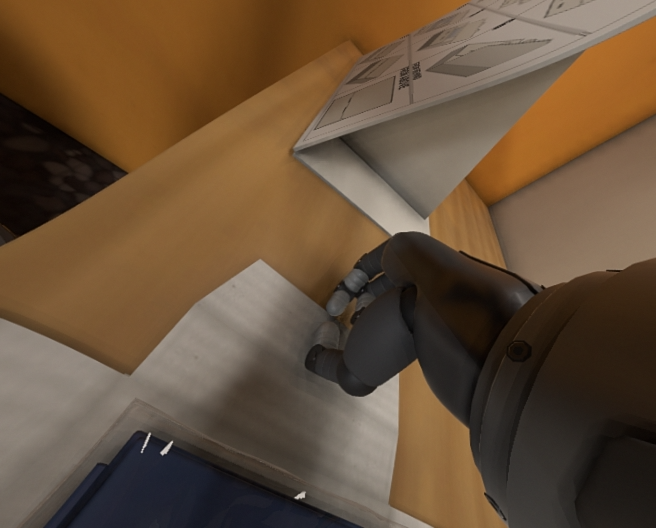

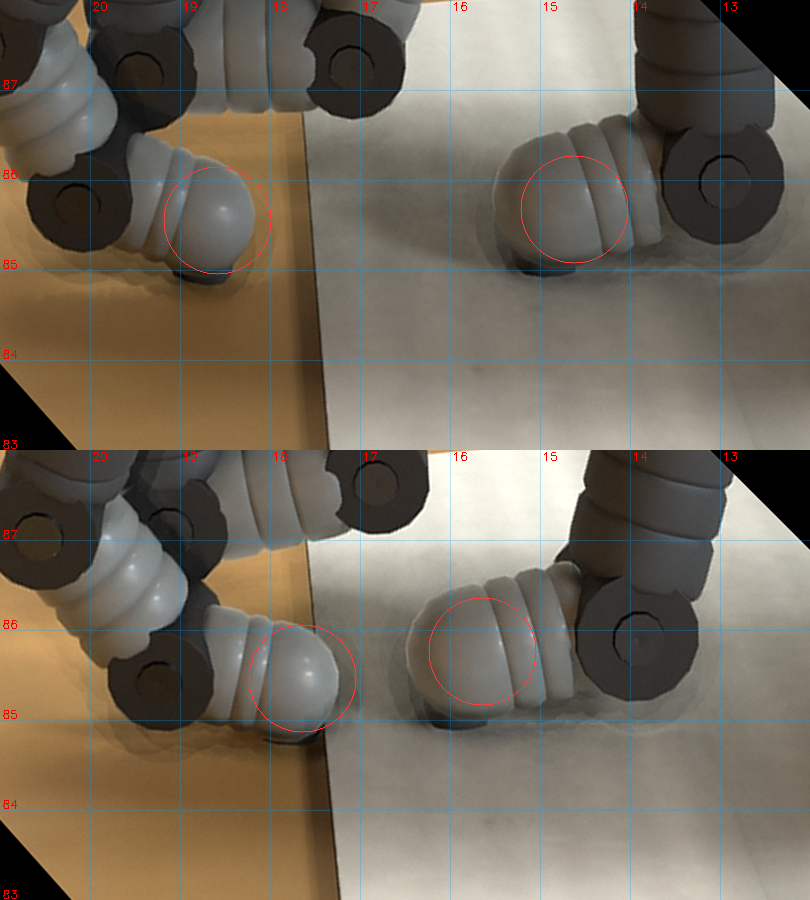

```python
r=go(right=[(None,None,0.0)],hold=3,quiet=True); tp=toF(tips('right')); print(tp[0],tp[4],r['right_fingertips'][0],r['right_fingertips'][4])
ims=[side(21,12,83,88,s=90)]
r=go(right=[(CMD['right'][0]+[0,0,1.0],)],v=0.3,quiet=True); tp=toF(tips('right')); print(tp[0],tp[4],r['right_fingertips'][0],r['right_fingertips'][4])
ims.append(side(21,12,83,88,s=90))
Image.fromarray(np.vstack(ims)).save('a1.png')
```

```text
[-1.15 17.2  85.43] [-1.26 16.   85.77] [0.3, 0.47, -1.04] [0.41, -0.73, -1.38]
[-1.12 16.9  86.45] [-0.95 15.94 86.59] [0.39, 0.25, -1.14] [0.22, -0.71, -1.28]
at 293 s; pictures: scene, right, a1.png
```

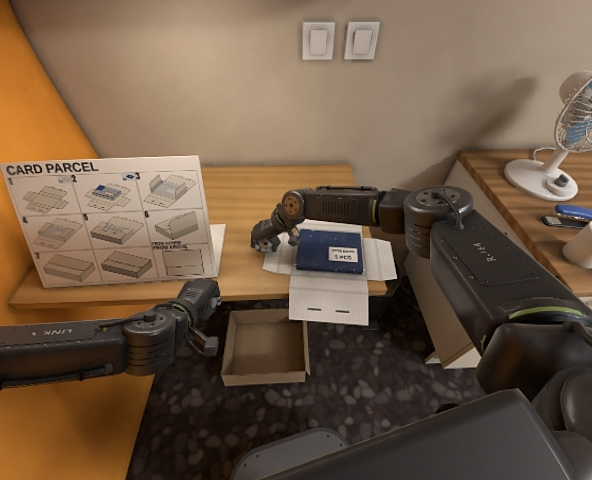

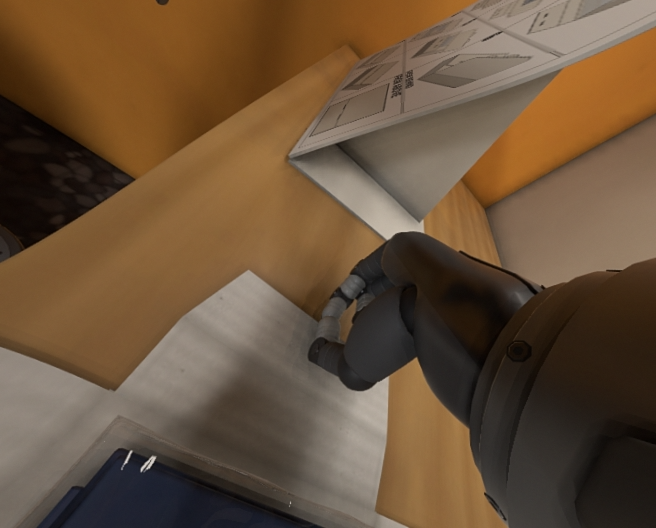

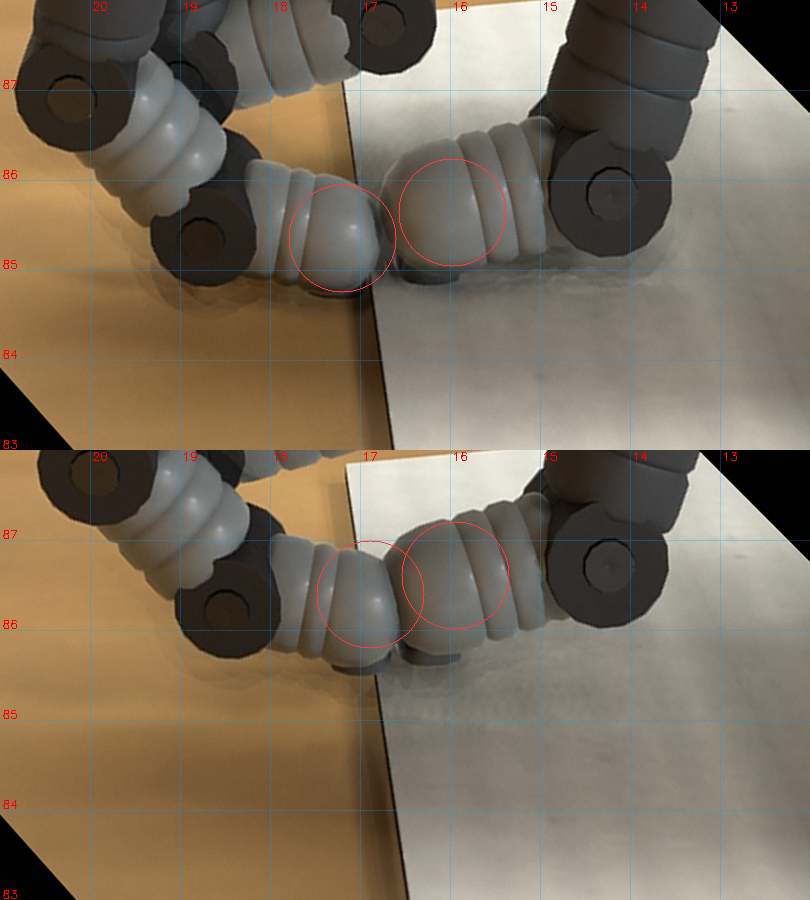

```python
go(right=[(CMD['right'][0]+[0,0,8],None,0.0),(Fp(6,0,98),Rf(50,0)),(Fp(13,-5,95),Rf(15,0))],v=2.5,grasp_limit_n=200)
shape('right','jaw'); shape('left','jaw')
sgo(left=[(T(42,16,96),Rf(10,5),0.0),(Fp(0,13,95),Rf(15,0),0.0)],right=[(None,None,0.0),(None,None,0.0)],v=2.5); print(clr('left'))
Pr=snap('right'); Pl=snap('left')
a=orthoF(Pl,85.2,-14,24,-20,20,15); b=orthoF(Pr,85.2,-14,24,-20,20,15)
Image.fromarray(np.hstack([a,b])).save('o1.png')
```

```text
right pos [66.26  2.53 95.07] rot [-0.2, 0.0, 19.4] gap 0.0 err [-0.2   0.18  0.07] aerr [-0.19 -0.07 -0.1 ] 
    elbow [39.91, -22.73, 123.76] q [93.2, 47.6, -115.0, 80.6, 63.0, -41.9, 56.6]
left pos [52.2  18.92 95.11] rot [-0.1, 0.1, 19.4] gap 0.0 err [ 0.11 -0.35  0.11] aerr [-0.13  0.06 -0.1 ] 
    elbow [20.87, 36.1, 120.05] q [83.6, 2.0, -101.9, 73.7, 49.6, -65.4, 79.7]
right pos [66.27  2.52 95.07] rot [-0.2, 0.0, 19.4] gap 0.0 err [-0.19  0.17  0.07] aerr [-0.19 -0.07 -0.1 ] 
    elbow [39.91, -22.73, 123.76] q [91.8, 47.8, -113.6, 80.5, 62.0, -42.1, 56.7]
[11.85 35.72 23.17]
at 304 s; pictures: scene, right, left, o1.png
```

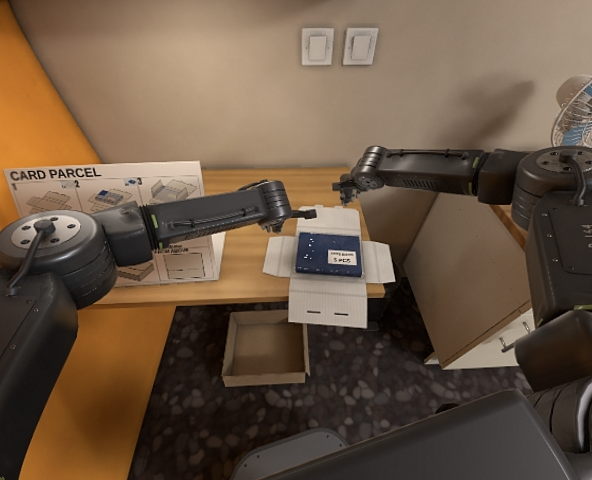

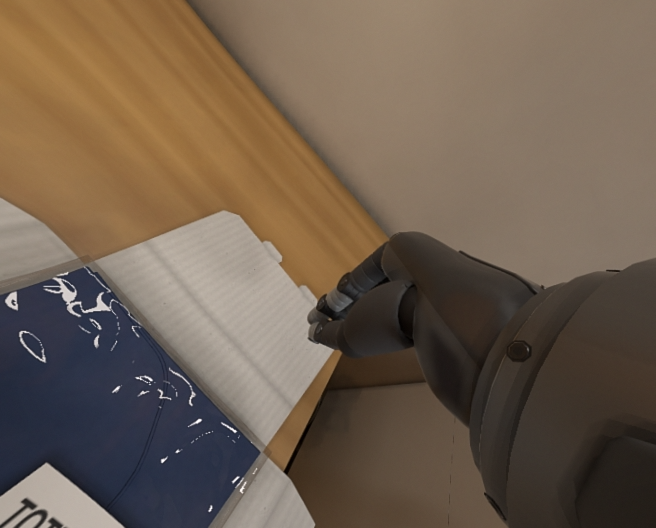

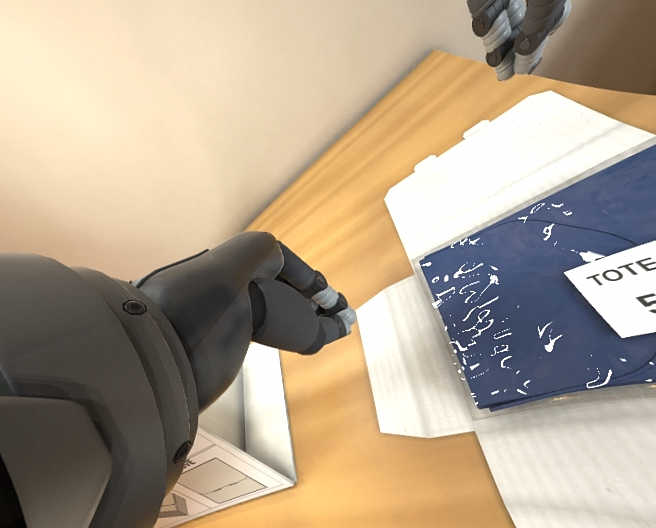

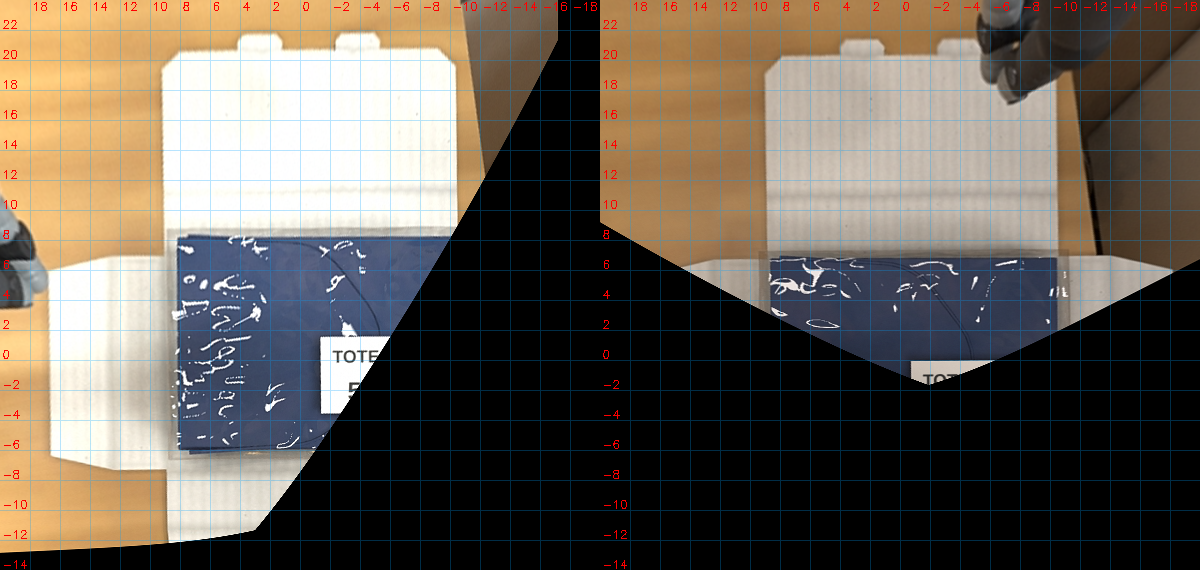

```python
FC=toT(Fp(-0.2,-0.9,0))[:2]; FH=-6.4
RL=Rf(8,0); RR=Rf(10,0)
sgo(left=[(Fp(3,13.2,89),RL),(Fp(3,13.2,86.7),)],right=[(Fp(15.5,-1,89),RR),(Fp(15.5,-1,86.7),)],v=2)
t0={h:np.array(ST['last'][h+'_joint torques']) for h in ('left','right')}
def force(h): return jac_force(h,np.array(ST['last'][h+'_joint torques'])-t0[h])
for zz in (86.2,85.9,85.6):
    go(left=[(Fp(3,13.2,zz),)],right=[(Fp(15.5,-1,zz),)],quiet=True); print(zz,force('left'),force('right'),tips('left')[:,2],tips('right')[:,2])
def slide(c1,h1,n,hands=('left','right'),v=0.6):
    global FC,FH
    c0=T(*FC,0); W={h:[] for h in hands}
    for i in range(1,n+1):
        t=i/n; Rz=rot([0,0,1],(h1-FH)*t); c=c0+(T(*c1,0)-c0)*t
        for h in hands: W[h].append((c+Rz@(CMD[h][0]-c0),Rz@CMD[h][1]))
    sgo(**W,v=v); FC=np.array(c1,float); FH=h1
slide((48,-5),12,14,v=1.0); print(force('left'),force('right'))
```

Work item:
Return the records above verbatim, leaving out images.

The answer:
```python
r=go(right=[(None,None,0.0)],hold=3,quiet=True); tp=toF(tips('right')); print(tp[0],tp[4],r['right_fingertips'][0],r['right_fingertips'][4])
ims=[side(21,12,83,88,s=90)]
r=go(right=[(CMD['right'][0]+[0,0,1.0],)],v=0.3,quiet=True); tp=toF(tips('right')); print(tp[0],tp[4],r['right_fingertips'][0],r['right_fingertips'][4])
ims.append(side(21,12,83,88,s=90))
Image.fromarray(np.vstack(ims)).save('a1.png')
```

```text
[-1.15 17.2  85.43] [-1.26 16.   85.77] [0.3, 0.47, -1.04] [0.41, -0.73, -1.38]
[-1.12 16.9  86.45] [-0.95 15.94 86.59] [0.39, 0.25, -1.14] [0.22, -0.71, -1.28]
at 293 s; pictures: scene, right, a1.png
```




```python
go(right=[(CMD['right'][0]+[0,0,8],None,0.0),(Fp(6,0,98),Rf(50,0)),(Fp(13,-5,95),Rf(15,0))],v=2.5,grasp_limit_n=200)
shape('right','jaw'); shape('left','jaw')
sgo(left=[(T(42,16,96),Rf(10,5),0.0),(Fp(0,13,95),Rf(15,0),0.0)],right=[(None,None,0.0),(None,None,0.0)],v=2.5); print(clr('left'))
Pr=snap('right'); Pl=snap('left')
a=orthoF(Pl,85.2,-14,24,-20,20,15); b=orthoF(Pr,85.2,-14,24,-20,20,15)
Image.fromarray(np.hstack([a,b])).save('o1.png')
```

```text
right pos [66.26  2.53 95.07] rot [-0.2, 0.0, 19.4] gap 0.0 err [-0.2   0.18  0.07] aerr [-0.19 -0.07 -0.1 ] 
    elbow [39.91, -22.73, 123.76] q [93.2, 47.6, -115.0, 80.6, 63.0, -41.9, 56.6]
left pos [52.2  18.92 95.11] rot [-0.1, 0.1, 19.4] gap 0.0 err [ 0.11 -0.35  0.11] aerr [-0.13  0.06 -0.1 ] 
    elbow [20.87, 36.1, 120.05] q [83.6, 2.0, -101.9, 73.7, 49.6, -65.4, 79.7]
right pos [66.27  2.52 95.07] rot [-0.2, 0.0, 19.4] gap 0.0 err [-0.19  0.17  0.07] aerr [-0.19 -0.07 -0.1 ] 
    elbow [39.91, -22.73, 123.76] q [91.8, 47.8, -113.6, 80.5, 62.0, -42.1, 56.7]
[11.85 35.72 23.17]
at 304 s; pictures: scene, right, left, o1.png
```





```python
FC=toT(Fp(-0.2,-0.9,0))[:2]; FH=-6.4
RL=Rf(8,0); RR=Rf(10,0)
sgo(left=[(Fp(3,13.2,89),RL),(Fp(3,13.2,86.7),)],right=[(Fp(15.5,-1,89),RR),(Fp(15.5,-1,86.7),)],v=2)
t0={h:np.array(ST['last'][h+'_joint torques']) for h in ('left','right')}
def force(h): return jac_force(h,np.array(ST['last'][h+'_joint torques'])-t0[h])
for zz in (86.2,85.9,85.6):
    go(left=[(Fp(3,13.2,zz),)],right=[(Fp(15.5,-1,zz),)],quiet=True); print(zz,force('left'),force('right'),tips('left')[:,2],tips('right')[:,2])
def slide(c1,h1,n,hands=('left','right'),v=0.6):
    global FC,FH
    c0=T(*FC,0); W={h:[] for h in hands}
    for i in range(1,n+1):
        t=i/n; Rz=rot([0,0,1],(h1-FH)*t); c=c0+(T(*c1,0)-c0)*t
        for h in hands: W[h].append((c+Rz@(CMD[h][0]-c0),Rz@CMD[h][1]))
    sgo(**W,v=v); FC=np.array(c1,float); FH=h1
slide((48,-5),12,14,v=1.0); print(force('left'),force('right'))
```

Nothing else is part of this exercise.